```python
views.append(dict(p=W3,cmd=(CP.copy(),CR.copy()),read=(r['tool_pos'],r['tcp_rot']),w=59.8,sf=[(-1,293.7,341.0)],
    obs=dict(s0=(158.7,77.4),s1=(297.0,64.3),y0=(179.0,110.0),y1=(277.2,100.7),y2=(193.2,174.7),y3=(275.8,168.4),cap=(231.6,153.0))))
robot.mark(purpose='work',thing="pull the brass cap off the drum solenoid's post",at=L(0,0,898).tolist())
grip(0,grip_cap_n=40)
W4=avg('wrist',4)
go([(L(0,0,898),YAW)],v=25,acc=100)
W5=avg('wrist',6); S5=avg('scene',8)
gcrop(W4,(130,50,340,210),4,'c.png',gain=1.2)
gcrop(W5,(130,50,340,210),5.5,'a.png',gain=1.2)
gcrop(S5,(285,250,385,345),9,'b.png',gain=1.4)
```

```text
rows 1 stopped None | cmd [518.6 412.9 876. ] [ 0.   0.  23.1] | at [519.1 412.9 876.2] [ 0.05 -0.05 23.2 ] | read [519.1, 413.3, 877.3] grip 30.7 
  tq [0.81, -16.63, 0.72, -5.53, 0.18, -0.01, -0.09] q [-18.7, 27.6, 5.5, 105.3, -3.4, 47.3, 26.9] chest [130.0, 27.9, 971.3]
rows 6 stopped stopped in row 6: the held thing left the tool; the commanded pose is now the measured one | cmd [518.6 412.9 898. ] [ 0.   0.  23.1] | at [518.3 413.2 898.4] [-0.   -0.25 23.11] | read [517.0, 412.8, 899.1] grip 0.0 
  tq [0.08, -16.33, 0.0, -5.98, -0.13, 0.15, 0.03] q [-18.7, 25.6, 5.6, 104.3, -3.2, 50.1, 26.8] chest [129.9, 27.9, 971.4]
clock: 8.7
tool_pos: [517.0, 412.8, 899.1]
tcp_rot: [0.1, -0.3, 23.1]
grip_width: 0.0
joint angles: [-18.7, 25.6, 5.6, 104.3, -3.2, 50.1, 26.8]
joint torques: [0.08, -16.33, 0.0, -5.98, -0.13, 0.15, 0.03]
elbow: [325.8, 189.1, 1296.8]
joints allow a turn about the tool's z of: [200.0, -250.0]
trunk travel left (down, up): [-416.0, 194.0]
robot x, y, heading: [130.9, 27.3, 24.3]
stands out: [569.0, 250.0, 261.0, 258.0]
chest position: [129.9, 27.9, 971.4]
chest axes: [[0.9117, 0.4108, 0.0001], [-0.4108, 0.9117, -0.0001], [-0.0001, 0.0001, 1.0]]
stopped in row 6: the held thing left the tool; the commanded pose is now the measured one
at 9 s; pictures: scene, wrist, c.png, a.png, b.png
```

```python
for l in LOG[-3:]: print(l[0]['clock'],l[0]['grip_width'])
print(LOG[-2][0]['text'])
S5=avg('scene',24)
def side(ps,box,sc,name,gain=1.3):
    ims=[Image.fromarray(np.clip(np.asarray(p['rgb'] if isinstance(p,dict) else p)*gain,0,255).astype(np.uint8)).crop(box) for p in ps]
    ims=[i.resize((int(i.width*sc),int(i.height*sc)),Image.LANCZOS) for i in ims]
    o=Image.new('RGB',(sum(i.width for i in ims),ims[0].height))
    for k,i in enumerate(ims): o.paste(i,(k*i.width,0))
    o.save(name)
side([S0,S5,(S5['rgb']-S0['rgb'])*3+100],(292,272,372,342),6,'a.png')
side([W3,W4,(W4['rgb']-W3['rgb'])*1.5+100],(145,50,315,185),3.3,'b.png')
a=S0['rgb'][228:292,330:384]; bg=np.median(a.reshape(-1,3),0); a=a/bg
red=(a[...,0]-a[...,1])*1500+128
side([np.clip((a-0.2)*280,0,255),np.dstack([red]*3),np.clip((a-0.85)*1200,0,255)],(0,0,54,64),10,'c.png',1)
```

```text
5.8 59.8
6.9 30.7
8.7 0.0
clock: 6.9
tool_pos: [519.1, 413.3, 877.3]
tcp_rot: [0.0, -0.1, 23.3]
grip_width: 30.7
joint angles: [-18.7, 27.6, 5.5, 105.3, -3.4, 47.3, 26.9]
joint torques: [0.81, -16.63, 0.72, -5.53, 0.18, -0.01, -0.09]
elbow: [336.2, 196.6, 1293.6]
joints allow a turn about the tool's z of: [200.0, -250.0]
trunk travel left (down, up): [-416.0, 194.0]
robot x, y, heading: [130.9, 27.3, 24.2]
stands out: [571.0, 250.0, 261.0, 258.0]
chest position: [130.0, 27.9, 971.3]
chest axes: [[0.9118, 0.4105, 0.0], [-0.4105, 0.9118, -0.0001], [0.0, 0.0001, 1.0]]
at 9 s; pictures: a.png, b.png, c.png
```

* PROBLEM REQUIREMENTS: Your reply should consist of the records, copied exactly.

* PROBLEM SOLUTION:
```python
views.append(dict(p=W3,cmd=(CP.copy(),CR.copy()),read=(r['tool_pos'],r['tcp_rot']),w=59.8,sf=[(-1,293.7,341.0)],
    obs=dict(s0=(158.7,77.4),s1=(297.0,64.3),y0=(179.0,110.0),y1=(277.2,100.7),y2=(193.2,174.7),y3=(275.8,168.4),cap=(231.6,153.0))))
robot.mark(purpose='work',thing="pull the brass cap off the drum solenoid's post",at=L(0,0,898).tolist())
grip(0,grip_cap_n=40)
W4=avg('wrist',4)
go([(L(0,0,898),YAW)],v=25,acc=100)
W5=avg('wrist',6); S5=avg('scene',8)
gcrop(W4,(130,50,340,210),4,'c.png',gain=1.2)
gcrop(W5,(130,50,340,210),5.5,'a.png',gain=1.2)
gcrop(S5,(285,250,385,345),9,'b.png',gain=1.4)
```

```text
rows 1 stopped None | cmd [518.6 412.9 876. ] [ 0.   0.  23.1] | at [519.1 412.9 876.2] [ 0.05 -0.05 23.2 ] | read [519.1, 413.3, 877.3] grip 30.7 
  tq [0.81, -16.63, 0.72, -5.53, 0.18, -0.01, -0.09] q [-18.7, 27.6, 5.5, 105.3, -3.4, 47.3, 26.9] chest [130.0, 27.9, 971.3]
rows 6 stopped stopped in row 6: the held thing left the tool; the commanded pose is now the measured one | cmd [518.6 412.9 898. ] [ 0.   0.  23.1] | at [518.3 413.2 898.4] [-0.   -0.25 23.11] | read [517.0, 412.8, 899.1] grip 0.0 
  tq [0.08, -16.33, 0.0, -5.98, -0.13, 0.15, 0.03] q [-18.7, 25.6, 5.6, 104.3, -3.2, 50.1, 26.8] chest [129.9, 27.9, 971.4]
clock: 8.7
tool_pos: [517.0, 412.8, 899.1]
tcp_rot: [0.1, -0.3, 23.1]
grip_width: 0.0
joint angles: [-18.7, 25.6, 5.6, 104.3, -3.2, 50.1, 26.8]
joint torques: [0.08, -16.33, 0.0, -5.98, -0.13, 0.15, 0.03]
elbow: [325.8, 189.1, 1296.8]
joints allow a turn about the tool's z of: [200.0, -250.0]
trunk travel left (down, up): [-416.0, 194.0]
robot x, y, heading: [130.9, 27.3, 24.3]
stands out: [569.0, 250.0, 261.0, 258.0]
chest position: [129.9, 27.9, 971.4]
chest axes: [[0.9117, 0.4108, 0.0001], [-0.4108, 0.9117, -0.0001], [-0.0001, 0.0001, 1.0]]
stopped in row 6: the held thing left the tool; the commanded pose is now the measured one
at 9 s; pictures: scene, wrist, c.png, a.png, b.png
```

```python
for l in LOG[-3:]: print(l[0]['clock'],l[0]['grip_width'])
print(LOG[-2][0]['text'])
S5=avg('scene',24)
def side(ps,box,sc,name,gain=1.3):
    ims=[Image.fromarray(np.clip(np.asarray(p['rgb'] if isinstance(p,dict) else p)*gain,0,255).astype(np.uint8)).crop(box) for p in ps]
    ims=[i.resize((int(i.width*sc),int(i.height*sc)),Image.LANCZOS) for i in ims]
    o=Image.new('RGB',(sum(i.width for i in ims),ims[0].height))
    for k,i in enumerate(ims): o.paste(i,(k*i.width,0))
    o.save(name)
side([S0,S5,(S5['rgb']-S0['rgb'])*3+100],(292,272,372,342),6,'a.png')
side([W3,W4,(W4['rgb']-W3['rgb'])*1.5+100],(145,50,315,185),3.3,'b.png')
a=S0['rgb'][228:292,330:384]; bg=np.median(a.reshape(-1,3),0); a=a/bg
red=(a[...,0]-a[...,1])*1500+128
side([np.clip((a-0.2)*280,0,255),np.dstack([red]*3),np.clip((a-0.85)*1200,0,255)],(0,0,54,64),10,'c.png',1)
```

```text
5.8 59.8
6.9 30.7
8.7 0.0
clock: 6.9
tool_pos: [519.1, 413.3, 877.3]
tcp_rot: [0.0, -0.1, 23.3]
grip_width: 30.7
joint angles: [-18.7, 27.6, 5.5, 105.3, -3.4, 47.3, 26.9]
joint torques: [0.81, -16.63, 0.72, -5.53, 0.18, -0.01, -0.09]
elbow: [336.2, 196.6, 1293.6]
joints allow a turn about the tool's z of: [200.0, -250.0]
trunk travel left (down, up): [-416.0, 194.0]
robot x, y, heading: [130.9, 27.3, 24.2]
stands out: [571.0, 250.0, 261.0, 258.0]
chest position: [130.0, 27.9, 971.3]
chest axes: [[0.9118, 0.4105, 0.0], [-0.4105, 0.9118, -0.0001], [0.0, 0.0001, 1.0]]
at 9 s; pictures: a.png, b.png, c.png
```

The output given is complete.